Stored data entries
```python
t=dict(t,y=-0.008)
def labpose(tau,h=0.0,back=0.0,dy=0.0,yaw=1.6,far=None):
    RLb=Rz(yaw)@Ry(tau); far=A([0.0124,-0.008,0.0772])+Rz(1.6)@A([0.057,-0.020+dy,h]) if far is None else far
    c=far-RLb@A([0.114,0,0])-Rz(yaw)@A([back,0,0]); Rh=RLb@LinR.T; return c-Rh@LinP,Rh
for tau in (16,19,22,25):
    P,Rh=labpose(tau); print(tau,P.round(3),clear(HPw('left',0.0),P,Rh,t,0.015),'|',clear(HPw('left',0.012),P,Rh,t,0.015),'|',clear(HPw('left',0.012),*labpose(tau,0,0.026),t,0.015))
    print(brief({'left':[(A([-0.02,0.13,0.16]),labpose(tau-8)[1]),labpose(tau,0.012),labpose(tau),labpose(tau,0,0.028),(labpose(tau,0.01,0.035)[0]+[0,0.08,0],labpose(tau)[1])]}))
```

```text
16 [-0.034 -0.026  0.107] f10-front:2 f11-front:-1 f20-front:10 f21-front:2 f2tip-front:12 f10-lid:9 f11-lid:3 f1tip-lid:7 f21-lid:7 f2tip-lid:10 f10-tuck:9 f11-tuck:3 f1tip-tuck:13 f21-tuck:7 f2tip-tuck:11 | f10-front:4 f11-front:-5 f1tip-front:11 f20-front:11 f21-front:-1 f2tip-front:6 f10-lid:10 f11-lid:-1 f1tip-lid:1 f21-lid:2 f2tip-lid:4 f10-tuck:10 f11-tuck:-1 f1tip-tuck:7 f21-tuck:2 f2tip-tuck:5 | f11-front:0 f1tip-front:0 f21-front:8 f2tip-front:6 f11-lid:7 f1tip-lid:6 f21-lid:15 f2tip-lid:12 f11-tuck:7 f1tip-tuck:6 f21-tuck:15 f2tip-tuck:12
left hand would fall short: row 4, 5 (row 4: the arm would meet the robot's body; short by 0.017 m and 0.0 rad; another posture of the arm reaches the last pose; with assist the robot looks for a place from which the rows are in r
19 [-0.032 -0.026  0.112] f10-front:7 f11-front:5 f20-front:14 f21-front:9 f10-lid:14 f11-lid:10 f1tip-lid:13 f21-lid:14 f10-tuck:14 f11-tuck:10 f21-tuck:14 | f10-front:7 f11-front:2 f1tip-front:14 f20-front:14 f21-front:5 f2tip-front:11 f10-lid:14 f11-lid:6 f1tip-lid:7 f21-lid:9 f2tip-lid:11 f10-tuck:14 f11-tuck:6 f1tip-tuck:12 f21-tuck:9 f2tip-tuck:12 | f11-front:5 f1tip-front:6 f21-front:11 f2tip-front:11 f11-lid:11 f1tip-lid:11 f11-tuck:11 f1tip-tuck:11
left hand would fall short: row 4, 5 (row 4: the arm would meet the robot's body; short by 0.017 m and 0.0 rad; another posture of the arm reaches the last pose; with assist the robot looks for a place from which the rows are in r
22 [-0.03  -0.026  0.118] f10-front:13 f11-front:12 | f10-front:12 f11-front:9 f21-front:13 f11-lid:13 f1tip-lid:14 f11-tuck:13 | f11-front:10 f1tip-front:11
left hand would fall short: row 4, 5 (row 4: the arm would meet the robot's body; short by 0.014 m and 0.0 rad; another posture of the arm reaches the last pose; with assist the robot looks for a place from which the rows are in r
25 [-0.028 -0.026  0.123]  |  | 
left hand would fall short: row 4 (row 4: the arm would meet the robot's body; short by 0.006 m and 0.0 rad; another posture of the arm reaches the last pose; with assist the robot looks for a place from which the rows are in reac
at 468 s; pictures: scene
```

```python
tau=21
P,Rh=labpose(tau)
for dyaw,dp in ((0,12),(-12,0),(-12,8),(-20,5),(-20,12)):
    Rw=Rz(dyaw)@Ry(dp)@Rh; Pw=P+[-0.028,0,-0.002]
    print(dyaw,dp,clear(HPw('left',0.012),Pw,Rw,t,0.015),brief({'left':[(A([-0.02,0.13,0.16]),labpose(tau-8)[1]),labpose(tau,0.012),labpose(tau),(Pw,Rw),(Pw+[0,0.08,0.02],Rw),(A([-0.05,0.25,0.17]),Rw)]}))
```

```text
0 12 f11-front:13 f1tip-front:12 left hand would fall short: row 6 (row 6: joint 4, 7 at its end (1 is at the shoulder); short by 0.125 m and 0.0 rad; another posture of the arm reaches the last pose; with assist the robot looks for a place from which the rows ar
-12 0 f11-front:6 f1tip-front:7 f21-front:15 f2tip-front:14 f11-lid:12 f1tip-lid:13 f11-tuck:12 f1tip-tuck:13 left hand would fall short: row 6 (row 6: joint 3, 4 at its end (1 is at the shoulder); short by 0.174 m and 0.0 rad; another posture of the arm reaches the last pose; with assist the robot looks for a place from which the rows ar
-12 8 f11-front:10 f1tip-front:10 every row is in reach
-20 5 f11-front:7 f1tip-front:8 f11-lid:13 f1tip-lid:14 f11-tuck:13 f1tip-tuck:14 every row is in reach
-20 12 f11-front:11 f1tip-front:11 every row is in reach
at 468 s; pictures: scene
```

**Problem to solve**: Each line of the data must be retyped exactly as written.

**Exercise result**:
```python
t=dict(t,y=-0.008)
def labpose(tau,h=0.0,back=0.0,dy=0.0,yaw=1.6,far=None):
    RLb=Rz(yaw)@Ry(tau); far=A([0.0124,-0.008,0.0772])+Rz(1.6)@A([0.057,-0.020+dy,h]) if far is None else far
    c=far-RLb@A([0.114,0,0])-Rz(yaw)@A([back,0,0]); Rh=RLb@LinR.T; return c-Rh@LinP,Rh
for tau in (16,19,22,25):
    P,Rh=labpose(tau); print(tau,P.round(3),clear(HPw('left',0.0),P,Rh,t,0.015),'|',clear(HPw('left',0.012),P,Rh,t,0.015),'|',clear(HPw('left',0.012),*labpose(tau,0,0.026),t,0.015))
    print(brief({'left':[(A([-0.02,0.13,0.16]),labpose(tau-8)[1]),labpose(tau,0.012),labpose(tau),labpose(tau,0,0.028),(labpose(tau,0.01,0.035)[0]+[0,0.08,0],labpose(tau)[1])]}))
```

```text
16 [-0.034 -0.026  0.107] f10-front:2 f11-front:-1 f20-front:10 f21-front:2 f2tip-front:12 f10-lid:9 f11-lid:3 f1tip-lid:7 f21-lid:7 f2tip-lid:10 f10-tuck:9 f11-tuck:3 f1tip-tuck:13 f21-tuck:7 f2tip-tuck:11 | f10-front:4 f11-front:-5 f1tip-front:11 f20-front:11 f21-front:-1 f2tip-front:6 f10-lid:10 f11-lid:-1 f1tip-lid:1 f21-lid:2 f2tip-lid:4 f10-tuck:10 f11-tuck:-1 f1tip-tuck:7 f21-tuck:2 f2tip-tuck:5 | f11-front:0 f1tip-front:0 f21-front:8 f2tip-front:6 f11-lid:7 f1tip-lid:6 f21-lid:15 f2tip-lid:12 f11-tuck:7 f1tip-tuck:6 f21-tuck:15 f2tip-tuck:12
left hand would fall short: row 4, 5 (row 4: the arm would meet the robot's body; short by 0.017 m and 0.0 rad; another posture of the arm reaches the last pose; with assist the robot looks for a place from which the rows are in r
19 [-0.032 -0.026  0.112] f10-front:7 f11-front:5 f20-front:14 f21-front:9 f10-lid:14 f11-lid:10 f1tip-lid:13 f21-lid:14 f10-tuck:14 f11-tuck:10 f21-tuck:14 | f10-front:7 f11-front:2 f1tip-front:14 f20-front:14 f21-front:5 f2tip-front:11 f10-lid:14 f11-lid:6 f1tip-lid:7 f21-lid:9 f2tip-lid:11 f10-tuck:14 f11-tuck:6 f1tip-tuck:12 f21-tuck:9 f2tip-tuck:12 | f11-front:5 f1tip-front:6 f21-front:11 f2tip-front:11 f11-lid:11 f1tip-lid:11 f11-tuck:11 f1tip-tuck:11
left hand would fall short: row 4, 5 (row 4: the arm would meet the robot's body; short by 0.017 m and 0.0 rad; another posture of the arm reaches the last pose; with assist the robot looks for a place from which the rows are in r
22 [-0.03  -0.026  0.118] f10-front:13 f11-front:12 | f10-front:12 f11-front:9 f21-front:13 f11-lid:13 f1tip-lid:14 f11-tuck:13 | f11-front:10 f1tip-front:11
left hand would fall short: row 4, 5 (row 4: the arm would meet the robot's body; short by 0.014 m and 0.0 rad; another posture of the arm reaches the last pose; with assist the robot looks for a place from which the rows are in r
25 [-0.028 -0.026  0.123]  |  | 
left hand would fall short: row 4 (row 4: the arm would meet the robot's body; short by 0.006 m and 0.0 rad; another posture of the arm reaches the last pose; with assist the robot looks for a place from which the rows are in reac
at 468 s; pictures: scene
```

```python
tau=21
P,Rh=labpose(tau)
for dyaw,dp in ((0,12),(-12,0),(-12,8),(-20,5),(-20,12)):
    Rw=Rz(dyaw)@Ry(dp)@Rh; Pw=P+[-0.028,0,-0.002]
    print(dyaw,dp,clear(HPw('left',0.012),Pw,Rw,t,0.015),brief({'left':[(A([-0.02,0.13,0.16]),labpose(tau-8)[1]),labpose(tau,0.012),labpose(tau),(Pw,Rw),(Pw+[0,0.08,0.02],Rw),(A([-0.05,0.25,0.17]),Rw)]}))
```

```text
0 12 f11-front:13 f1tip-front:12 left hand would fall short: row 6 (row 6: joint 4, 7 at its end (1 is at the shoulder); short by 0.125 m and 0.0 rad; another posture of the arm reaches the last pose; with assist the robot looks for a place from which the rows ar
-12 0 f11-front:6 f1tip-front:7 f21-front:15 f2tip-front:14 f11-lid:12 f1tip-lid:13 f11-tuck:12 f1tip-tuck:13 left hand would fall short: row 6 (row 6: joint 3, 4 at its end (1 is at the shoulder); short by 0.174 m and 0.0 rad; another posture of the arm reaches the last pose; with assist the robot looks for a place from which the rows ar
-12 8 f11-front:10 f1tip-front:10 every row is in reach
-20 5 f11-front:7 f1tip-front:8 f11-lid:13 f1tip-lid:14 f11-tuck:13 f1tip-tuck:14 every row is in reach
-20 12 f11-front:11 f1tip-front:11 every row is in reach
at 468 s; pictures: scene
```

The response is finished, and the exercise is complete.